Optimiste sans toutefois se bercer d'illusions, Manius se laissa guider jusqu'à une arrière-salle où quelques sorcières et sorciers peu fréquentables s'acoquinaient entre eux. Des regards torves et méfiants le saluèrent en silence. Ce n'était pas sa première valse avec la lie des mages noirs de Grande-Bretagne, aussi était-il pertinemment conscient de n'être pas le bienvenu et de marcher sur des œufs. Au pire, si quelque chose devait lui arriver, cela ferait au moins une veuve heureuse.

 

tl;dr : Manius traverse l'Allée des Embrumes, importuné par la foule. Il entre chez Barjow et Beurk et se fait conduire à une vente aux enchères très privée où sa présence n'est guère appréciée.

Leo Bloodworth

Homme

26 ans

Sang-mêlé

Britannique

Avatar de Deb
Deb

Maître du Jeu

Vif de Cœur 2025

Message publié le 16/01/2026 à 19:29

- T'es sûr ?

- Ouais ouais, j'suis sûr, carrément, t'inquiète t'vas voir c'est un putain d'plan Leo.

- Ok.

 

Ok, Leo l'est souvent quand il s'agit d'suivre Trevor dans ses putains d'plans. Faut dire qu'il a plus d'emploi depuis plus d'un an, alors il en a pas grand chose à faire de la manière dont il obtient ses gallions. Du moment qu'il obtient ses gallions. S'agirait pas de se faire virer de l'appartement ; Madame Gillespies se fait de plus en plus vieille, et s'il n'était pas là pour lui monter ses courses, il n'est pas certain que quiconque le ferait, savez ?

 

- Messieurs bonsoir... nous sommes fermés...

 

Trevor, loin de se démonter, file un coup de coude dans les côtes de Leo tout en extirpant de sa poche un gallion. Alignant deux et deux, l'homme fouille la poche de son pantalon, et commence à en sortir le contenu. Là un emballage vide de chocoballe. Ici une superbe structure en trombones manufacturée de ses propres mains. Enfin, le précieux sésame, qu'il agite en l'air sous l'œil sévère du propriétaire des lieux.

 

- Tadaa !

- Abraham ! C'est Abraham qui nous invite. On fait partie des déposants. 

- Ouais, ouais c'est nous ça. On dépose.

- Vous déposez quoi ?

- Ah mais j'peux pas montrer la marchandise à n'importe qui vous pensez bien, sachez juste que c'est assez précieux pour qu'on nous ait refilé une invitation.

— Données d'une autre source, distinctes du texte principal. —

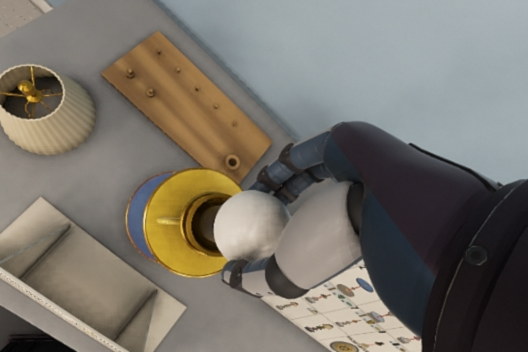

Pas franchement sûr de lui, Leo laisse Trevor négocier. Ce qui se passe sans mal. Trevor négocie bien. Trevor est, en soit, un putain d'bon plan, et c'est majoritairement pour cela que Leo le suit dans tout ce qu'il fait depuis des mois. Bientôt, on les escorte jusque l'arrière-salle où tout se passe. Les lieux sont tamisés, l'ambiance lugubre. La poignée de sorciers et sorcières présents ne paye pas de mine. Tous se regardent en chien de faïence. Leo, lui adresse à l'ensemble un sourire joyeux et naïf, ainsi qu'un signe de main. Aussitôt, Trevor lui relance un coup de coude, et l'agrippe par la manche.

- Là-bas. Abraham est là-bas j'le vois. Fais pas l'con, Leo, on est pas là pour s'faire allumer.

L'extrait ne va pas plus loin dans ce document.